A cryptocurrency is a medium of exchange like normal currencies such as USD, but designed for the purpose of exchanging digital information through a process made possible by certain principles of cryptography. Cryptography is used to secure the transactions and to control the creation of new coins. Unlike centralized banking, like the Federal Reserve System, where governments control the value of a currency like USD through the process of printing fiat money, government has no control over cryptocurrencies as they are fully decentralized.

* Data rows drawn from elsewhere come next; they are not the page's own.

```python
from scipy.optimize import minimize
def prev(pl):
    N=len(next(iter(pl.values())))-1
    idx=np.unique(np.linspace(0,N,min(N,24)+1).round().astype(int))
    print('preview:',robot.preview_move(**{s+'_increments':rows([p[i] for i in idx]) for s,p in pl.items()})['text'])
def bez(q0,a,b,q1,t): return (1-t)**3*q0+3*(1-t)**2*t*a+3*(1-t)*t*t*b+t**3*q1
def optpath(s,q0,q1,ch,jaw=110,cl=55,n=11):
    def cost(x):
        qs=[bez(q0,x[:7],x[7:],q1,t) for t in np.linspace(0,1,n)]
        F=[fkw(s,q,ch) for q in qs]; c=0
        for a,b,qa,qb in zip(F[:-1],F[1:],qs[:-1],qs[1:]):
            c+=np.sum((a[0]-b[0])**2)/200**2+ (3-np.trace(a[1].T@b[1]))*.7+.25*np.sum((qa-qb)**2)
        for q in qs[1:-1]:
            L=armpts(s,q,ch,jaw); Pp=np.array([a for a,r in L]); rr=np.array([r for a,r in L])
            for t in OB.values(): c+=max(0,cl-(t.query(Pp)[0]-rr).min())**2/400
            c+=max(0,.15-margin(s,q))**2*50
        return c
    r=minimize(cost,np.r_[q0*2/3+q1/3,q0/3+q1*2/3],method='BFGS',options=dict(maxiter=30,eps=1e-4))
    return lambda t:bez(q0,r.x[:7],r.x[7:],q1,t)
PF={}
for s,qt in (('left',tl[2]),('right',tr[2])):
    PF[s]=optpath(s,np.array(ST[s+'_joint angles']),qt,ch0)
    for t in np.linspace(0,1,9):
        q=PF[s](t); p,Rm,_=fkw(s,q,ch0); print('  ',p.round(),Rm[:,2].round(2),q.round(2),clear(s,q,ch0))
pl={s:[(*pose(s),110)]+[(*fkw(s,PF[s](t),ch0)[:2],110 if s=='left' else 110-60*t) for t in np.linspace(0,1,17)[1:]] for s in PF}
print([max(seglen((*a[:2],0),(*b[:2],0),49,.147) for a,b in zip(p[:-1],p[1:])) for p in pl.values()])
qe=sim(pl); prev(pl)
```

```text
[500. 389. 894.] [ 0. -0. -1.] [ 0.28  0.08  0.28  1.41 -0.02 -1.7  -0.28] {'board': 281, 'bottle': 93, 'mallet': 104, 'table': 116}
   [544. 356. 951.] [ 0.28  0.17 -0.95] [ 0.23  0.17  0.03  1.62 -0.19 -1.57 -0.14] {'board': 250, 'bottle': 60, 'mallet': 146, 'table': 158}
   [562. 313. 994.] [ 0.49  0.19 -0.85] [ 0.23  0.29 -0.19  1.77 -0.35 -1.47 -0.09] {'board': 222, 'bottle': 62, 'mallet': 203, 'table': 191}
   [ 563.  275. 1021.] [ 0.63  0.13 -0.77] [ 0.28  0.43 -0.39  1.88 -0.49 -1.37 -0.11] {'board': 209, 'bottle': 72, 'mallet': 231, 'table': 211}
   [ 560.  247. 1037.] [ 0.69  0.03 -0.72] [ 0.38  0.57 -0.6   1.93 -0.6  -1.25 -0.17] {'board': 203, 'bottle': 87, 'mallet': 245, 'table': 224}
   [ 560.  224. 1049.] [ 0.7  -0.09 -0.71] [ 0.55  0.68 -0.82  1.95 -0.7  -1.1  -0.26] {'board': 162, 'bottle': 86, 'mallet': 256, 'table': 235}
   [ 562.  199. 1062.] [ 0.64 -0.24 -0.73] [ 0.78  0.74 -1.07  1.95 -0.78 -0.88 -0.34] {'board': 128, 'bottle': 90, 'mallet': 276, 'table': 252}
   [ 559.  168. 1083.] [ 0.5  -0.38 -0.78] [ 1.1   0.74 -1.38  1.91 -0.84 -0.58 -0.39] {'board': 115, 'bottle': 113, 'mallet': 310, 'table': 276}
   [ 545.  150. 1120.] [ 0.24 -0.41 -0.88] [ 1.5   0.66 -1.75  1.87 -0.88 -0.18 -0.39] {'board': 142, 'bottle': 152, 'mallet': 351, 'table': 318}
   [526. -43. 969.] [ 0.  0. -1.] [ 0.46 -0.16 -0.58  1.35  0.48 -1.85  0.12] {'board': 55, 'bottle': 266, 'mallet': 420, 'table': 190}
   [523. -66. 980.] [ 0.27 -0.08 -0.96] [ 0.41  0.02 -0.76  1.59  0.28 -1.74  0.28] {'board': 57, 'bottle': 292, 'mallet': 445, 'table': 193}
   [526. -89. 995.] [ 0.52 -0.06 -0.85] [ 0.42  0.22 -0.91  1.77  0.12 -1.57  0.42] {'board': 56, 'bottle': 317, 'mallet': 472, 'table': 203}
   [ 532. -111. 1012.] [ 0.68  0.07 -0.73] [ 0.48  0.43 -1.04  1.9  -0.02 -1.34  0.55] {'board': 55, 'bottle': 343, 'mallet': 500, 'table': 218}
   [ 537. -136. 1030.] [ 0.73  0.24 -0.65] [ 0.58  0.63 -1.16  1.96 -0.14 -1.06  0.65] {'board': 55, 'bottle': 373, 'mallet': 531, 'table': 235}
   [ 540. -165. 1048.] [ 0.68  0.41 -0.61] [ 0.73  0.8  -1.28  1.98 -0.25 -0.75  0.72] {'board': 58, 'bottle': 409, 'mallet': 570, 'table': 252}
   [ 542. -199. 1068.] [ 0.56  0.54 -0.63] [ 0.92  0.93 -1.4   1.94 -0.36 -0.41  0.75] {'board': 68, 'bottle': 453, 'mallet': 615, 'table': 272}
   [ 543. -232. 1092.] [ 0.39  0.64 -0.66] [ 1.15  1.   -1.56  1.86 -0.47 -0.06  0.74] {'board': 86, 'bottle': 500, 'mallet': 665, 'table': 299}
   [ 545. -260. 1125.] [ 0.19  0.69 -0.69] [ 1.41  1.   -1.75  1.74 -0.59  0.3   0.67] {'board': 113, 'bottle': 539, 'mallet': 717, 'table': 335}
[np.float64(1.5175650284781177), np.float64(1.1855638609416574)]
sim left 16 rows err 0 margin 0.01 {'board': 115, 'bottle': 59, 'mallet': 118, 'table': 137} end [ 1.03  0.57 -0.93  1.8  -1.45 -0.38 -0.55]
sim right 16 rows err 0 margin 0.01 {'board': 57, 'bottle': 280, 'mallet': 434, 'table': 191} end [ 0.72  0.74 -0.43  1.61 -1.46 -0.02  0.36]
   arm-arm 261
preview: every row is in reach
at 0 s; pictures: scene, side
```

All confirmed transactions from the start of a cryptocurrency’s creation are stored in a public ledger. The identities of the coin owners are encrypted, and the system uses other cryptographic techniques to ensure the legitimacy of record keeping. The ledger ensures that corresponding “digital wallets” can calculate an accurate spendable balance. Also, new transactions can be checked to ensure that each transaction uses only coins currently owned by the spender.
The anonymous nature of cryptocurrency transactions makes them well-suited for a host of nefarious activities, such as money laundering and tax evasion. The first cryptocurrency to capture the public imagination was Bitcoin, which was launched in 2009 by an individual or group known under the pseudonym Satoshi Nakamoto. As of September 2015, there were over 14.6 million bitcoins in circulation with a total market value of $3.4 billion. Bitcoin's success has spawned a number of competing cryptocurrencies, such as Litecoin, Namecoin and PPCoin.
Cryptocurrencies are backed by math rather than the word of a government or financial institution. While they, like all currencies, still depend on their perceived value, their scarcity is based on math and cannot be adjusted by any one group or person. They are neither tied to the availability of physical goods, such as gold, nor can they be artificially created by governments or financial institutions like dollars can. Cryptocurrencies use a distributed network to allow for a p2p (peer-to-peer) transaction system without the need for third parties. In order to keep this secure, cryptocurrencies utilize mathematical algorithms and a public ledger.
National currencies are protected by banks and a variety of government controls that generally work to control inflation, prevent malicious practices, stamp out counterfeiting, adjust related interest rates, and many other important currency management decisions. Cryptocurrency doesn’t have this kind of support (not yet, anyway). It often depends entirely on miners and the encryption process for protection and control. This naturally comes with its own risks, and those risks can make people less willing to invest.